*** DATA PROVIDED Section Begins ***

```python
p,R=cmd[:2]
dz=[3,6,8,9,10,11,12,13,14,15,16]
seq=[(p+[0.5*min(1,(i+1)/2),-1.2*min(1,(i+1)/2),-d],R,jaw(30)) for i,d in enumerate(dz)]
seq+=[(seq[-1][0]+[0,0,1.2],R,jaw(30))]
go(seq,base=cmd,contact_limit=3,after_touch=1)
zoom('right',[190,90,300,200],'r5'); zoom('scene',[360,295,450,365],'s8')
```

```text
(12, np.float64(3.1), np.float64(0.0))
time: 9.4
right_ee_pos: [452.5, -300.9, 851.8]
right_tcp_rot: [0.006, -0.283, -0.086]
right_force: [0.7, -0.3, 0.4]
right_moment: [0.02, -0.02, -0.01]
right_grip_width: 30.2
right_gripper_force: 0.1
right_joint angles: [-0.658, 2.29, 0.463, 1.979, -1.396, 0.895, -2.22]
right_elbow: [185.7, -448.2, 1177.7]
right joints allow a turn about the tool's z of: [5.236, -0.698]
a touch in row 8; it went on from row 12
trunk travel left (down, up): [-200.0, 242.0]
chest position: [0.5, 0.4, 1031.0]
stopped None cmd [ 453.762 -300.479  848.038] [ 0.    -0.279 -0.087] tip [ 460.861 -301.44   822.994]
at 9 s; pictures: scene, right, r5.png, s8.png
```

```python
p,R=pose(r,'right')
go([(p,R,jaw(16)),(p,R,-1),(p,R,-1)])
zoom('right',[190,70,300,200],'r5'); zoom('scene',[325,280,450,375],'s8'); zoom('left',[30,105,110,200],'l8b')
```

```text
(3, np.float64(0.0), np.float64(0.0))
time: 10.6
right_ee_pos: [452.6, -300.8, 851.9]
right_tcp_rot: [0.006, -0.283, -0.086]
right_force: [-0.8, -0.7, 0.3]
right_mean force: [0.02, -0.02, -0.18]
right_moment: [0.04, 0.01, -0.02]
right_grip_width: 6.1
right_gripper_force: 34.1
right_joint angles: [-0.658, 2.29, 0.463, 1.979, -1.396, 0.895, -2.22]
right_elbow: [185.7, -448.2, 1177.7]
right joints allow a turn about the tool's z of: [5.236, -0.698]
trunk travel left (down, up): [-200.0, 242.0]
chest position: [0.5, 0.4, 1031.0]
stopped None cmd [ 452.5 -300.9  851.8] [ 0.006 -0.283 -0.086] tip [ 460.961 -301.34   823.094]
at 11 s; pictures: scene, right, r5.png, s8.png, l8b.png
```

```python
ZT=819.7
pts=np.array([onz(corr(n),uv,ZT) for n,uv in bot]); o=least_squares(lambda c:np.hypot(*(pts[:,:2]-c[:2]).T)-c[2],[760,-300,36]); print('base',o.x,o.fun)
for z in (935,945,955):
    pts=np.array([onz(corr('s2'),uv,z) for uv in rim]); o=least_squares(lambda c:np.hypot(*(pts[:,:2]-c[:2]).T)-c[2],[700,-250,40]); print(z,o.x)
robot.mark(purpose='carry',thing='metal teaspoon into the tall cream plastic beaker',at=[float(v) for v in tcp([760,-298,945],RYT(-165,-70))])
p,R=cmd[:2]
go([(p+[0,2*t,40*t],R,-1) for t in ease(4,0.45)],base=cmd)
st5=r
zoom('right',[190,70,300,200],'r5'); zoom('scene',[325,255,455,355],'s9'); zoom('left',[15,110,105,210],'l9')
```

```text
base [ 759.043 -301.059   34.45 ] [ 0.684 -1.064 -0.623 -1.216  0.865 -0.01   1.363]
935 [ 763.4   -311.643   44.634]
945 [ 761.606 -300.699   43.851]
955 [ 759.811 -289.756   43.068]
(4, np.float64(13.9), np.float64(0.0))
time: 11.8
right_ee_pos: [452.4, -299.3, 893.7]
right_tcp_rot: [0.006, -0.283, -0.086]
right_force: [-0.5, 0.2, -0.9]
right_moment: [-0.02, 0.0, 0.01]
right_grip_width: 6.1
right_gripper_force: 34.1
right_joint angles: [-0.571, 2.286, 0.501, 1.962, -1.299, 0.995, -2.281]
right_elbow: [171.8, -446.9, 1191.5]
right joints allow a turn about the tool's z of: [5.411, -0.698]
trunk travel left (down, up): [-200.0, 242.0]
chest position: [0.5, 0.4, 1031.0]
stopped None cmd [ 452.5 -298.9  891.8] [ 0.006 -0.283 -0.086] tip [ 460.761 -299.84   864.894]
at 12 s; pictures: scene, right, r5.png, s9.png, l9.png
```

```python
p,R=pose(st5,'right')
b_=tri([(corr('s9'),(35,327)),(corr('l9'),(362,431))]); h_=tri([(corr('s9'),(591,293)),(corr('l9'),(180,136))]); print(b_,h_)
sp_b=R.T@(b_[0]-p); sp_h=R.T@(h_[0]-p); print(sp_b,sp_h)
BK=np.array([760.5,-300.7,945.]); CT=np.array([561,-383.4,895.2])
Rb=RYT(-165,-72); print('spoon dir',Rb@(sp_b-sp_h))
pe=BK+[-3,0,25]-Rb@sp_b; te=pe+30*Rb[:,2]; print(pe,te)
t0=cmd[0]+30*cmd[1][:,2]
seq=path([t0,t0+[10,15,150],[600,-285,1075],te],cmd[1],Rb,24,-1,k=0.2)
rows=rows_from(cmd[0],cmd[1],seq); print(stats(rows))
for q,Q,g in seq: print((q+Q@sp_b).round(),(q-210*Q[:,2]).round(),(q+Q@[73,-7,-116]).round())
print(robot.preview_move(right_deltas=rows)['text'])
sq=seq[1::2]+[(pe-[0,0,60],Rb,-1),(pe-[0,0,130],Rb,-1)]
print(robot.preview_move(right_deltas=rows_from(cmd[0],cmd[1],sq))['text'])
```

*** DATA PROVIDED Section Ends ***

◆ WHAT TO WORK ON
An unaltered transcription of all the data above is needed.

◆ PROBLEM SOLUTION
```python
p,R=cmd[:2]
dz=[3,6,8,9,10,11,12,13,14,15,16]
seq=[(p+[0.5*min(1,(i+1)/2),-1.2*min(1,(i+1)/2),-d],R,jaw(30)) for i,d in enumerate(dz)]
seq+=[(seq[-1][0]+[0,0,1.2],R,jaw(30))]
go(seq,base=cmd,contact_limit=3,after_touch=1)
zoom('right',[190,90,300,200],'r5'); zoom('scene',[360,295,450,365],'s8')
```

```text
(12, np.float64(3.1), np.float64(0.0))
time: 9.4
right_ee_pos: [452.5, -300.9, 851.8]
right_tcp_rot: [0.006, -0.283, -0.086]
right_force: [0.7, -0.3, 0.4]
right_moment: [0.02, -0.02, -0.01]
right_grip_width: 30.2
right_gripper_force: 0.1
right_joint angles: [-0.658, 2.29, 0.463, 1.979, -1.396, 0.895, -2.22]
right_elbow: [185.7, -448.2, 1177.7]
right joints allow a turn about the tool's z of: [5.236, -0.698]
a touch in row 8; it went on from row 12
trunk travel left (down, up): [-200.0, 242.0]
chest position: [0.5, 0.4, 1031.0]
stopped None cmd [ 453.762 -300.479  848.038] [ 0.    -0.279 -0.087] tip [ 460.861 -301.44   822.994]
at 9 s; pictures: scene, right, r5.png, s8.png
```

```python
p,R=pose(r,'right')
go([(p,R,jaw(16)),(p,R,-1),(p,R,-1)])
zoom('right',[190,70,300,200],'r5'); zoom('scene',[325,280,450,375],'s8'); zoom('left',[30,105,110,200],'l8b')
```

```text
(3, np.float64(0.0), np.float64(0.0))
time: 10.6
right_ee_pos: [452.6, -300.8, 851.9]
right_tcp_rot: [0.006, -0.283, -0.086]
right_force: [-0.8, -0.7, 0.3]
right_mean force: [0.02, -0.02, -0.18]
right_moment: [0.04, 0.01, -0.02]
right_grip_width: 6.1
right_gripper_force: 34.1
right_joint angles: [-0.658, 2.29, 0.463, 1.979, -1.396, 0.895, -2.22]
right_elbow: [185.7, -448.2, 1177.7]
right joints allow a turn about the tool's z of: [5.236, -0.698]
trunk travel left (down, up): [-200.0, 242.0]
chest position: [0.5, 0.4, 1031.0]
stopped None cmd [ 452.5 -300.9  851.8] [ 0.006 -0.283 -0.086] tip [ 460.961 -301.34   823.094]
at 11 s; pictures: scene, right, r5.png, s8.png, l8b.png
```

```python
ZT=819.7
pts=np.array([onz(corr(n),uv,ZT) for n,uv in bot]); o=least_squares(lambda c:np.hypot(*(pts[:,:2]-c[:2]).T)-c[2],[760,-300,36]); print('base',o.x,o.fun)
for z in (935,945,955):
    pts=np.array([onz(corr('s2'),uv,z) for uv in rim]); o=least_squares(lambda c:np.hypot(*(pts[:,:2]-c[:2]).T)-c[2],[700,-250,40]); print(z,o.x)
robot.mark(purpose='carry',thing='metal teaspoon into the tall cream plastic beaker',at=[float(v) for v in tcp([760,-298,945],RYT(-165,-70))])
p,R=cmd[:2]
go([(p+[0,2*t,40*t],R,-1) for t in ease(4,0.45)],base=cmd)
st5=r
zoom('right',[190,70,300,200],'r5'); zoom('scene',[325,255,455,355],'s9'); zoom('left',[15,110,105,210],'l9')
```

```text
base [ 759.043 -301.059   34.45 ] [ 0.684 -1.064 -0.623 -1.216  0.865 -0.01   1.363]
935 [ 763.4   -311.643   44.634]
945 [ 761.606 -300.699   43.851]
955 [ 759.811 -289.756   43.068]
(4, np.float64(13.9), np.float64(0.0))
time: 11.8
right_ee_pos: [452.4, -299.3, 893.7]
right_tcp_rot: [0.006, -0.283, -0.086]
right_force: [-0.5, 0.2, -0.9]
right_moment: [-0.02, 0.0, 0.01]
right_grip_width: 6.1
right_gripper_force: 34.1
right_joint angles: [-0.571, 2.286, 0.501, 1.962, -1.299, 0.995, -2.281]
right_elbow: [171.8, -446.9, 1191.5]
right joints allow a turn about the tool's z of: [5.411, -0.698]
trunk travel left (down, up): [-200.0, 242.0]
chest position: [0.5, 0.4, 1031.0]
stopped None cmd [ 452.5 -298.9  891.8] [ 0.006 -0.283 -0.086] tip [ 460.761 -299.84   864.894]
at 12 s; pictures: scene, right, r5.png, s9.png, l9.png
```

```python
p,R=pose(st5,'right')
b_=tri([(corr('s9'),(35,327)),(corr('l9'),(362,431))]); h_=tri([(corr('s9'),(591,293)),(corr('l9'),(180,136))]); print(b_,h_)
sp_b=R.T@(b_[0]-p); sp_h=R.T@(h_[0]-p); print(sp_b,sp_h)
BK=np.array([760.5,-300.7,945.]); CT=np.array([561,-383.4,895.2])
Rb=RYT(-165,-72); print('spoon dir',Rb@(sp_b-sp_h))
pe=BK+[-3,0,25]-Rb@sp_b; te=pe+30*Rb[:,2]; print(pe,te)
t0=cmd[0]+30*cmd[1][:,2]
seq=path([t0,t0+[10,15,150],[600,-285,1075],te],cmd[1],Rb,24,-1,k=0.2)
rows=rows_from(cmd[0],cmd[1],seq); print(stats(rows))
for q,Q,g in seq: print((q+Q@sp_b).round(),(q-210*Q[:,2]).round(),(q+Q@[73,-7,-116]).round())
print(robot.preview_move(right_deltas=rows)['text'])
sq=seq[1::2]+[(pe-[0,0,60],Rb,-1),(pe-[0,0,130],Rb,-1)]
print(robot.preview_move(right_deltas=rows_from(cmd[0],cmd[1],sq))['text'])
```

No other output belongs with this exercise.